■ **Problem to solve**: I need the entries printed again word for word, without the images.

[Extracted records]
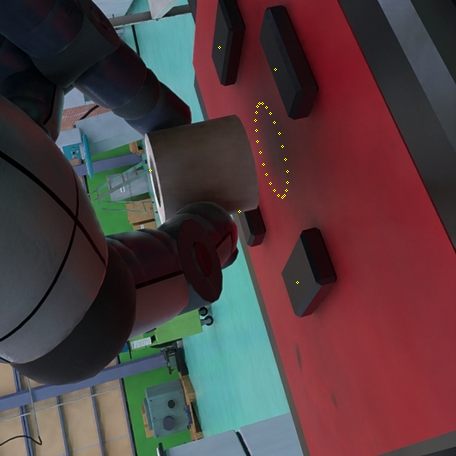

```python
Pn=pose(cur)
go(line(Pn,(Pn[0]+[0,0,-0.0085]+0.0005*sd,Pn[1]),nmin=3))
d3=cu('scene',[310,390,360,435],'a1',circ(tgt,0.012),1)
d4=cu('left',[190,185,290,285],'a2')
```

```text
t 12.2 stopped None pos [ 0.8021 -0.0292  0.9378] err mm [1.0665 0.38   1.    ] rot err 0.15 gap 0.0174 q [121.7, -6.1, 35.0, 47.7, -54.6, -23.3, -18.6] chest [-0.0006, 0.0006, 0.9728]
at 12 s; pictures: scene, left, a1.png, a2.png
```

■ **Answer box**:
```python
Pn=pose(cur)
go(line(Pn,(Pn[0]+[0,0,-0.0085]+0.0005*sd,Pn[1]),nmin=3))
d3=cu('scene',[310,390,360,435],'a1',circ(tgt,0.012),1)
d4=cu('left',[190,185,290,285],'a2')
```

```text
t 12.2 stopped None pos [ 0.8021 -0.0292  0.9378] err mm [1.0665 0.38   1.    ] rot err 0.15 gap 0.0174 q [121.7, -6.1, 35.0, 47.7, -54.6, -23.3, -18.6] chest [-0.0006, 0.0006, 0.9728]
at 12 s; pictures: scene, left, a1.png, a2.png
```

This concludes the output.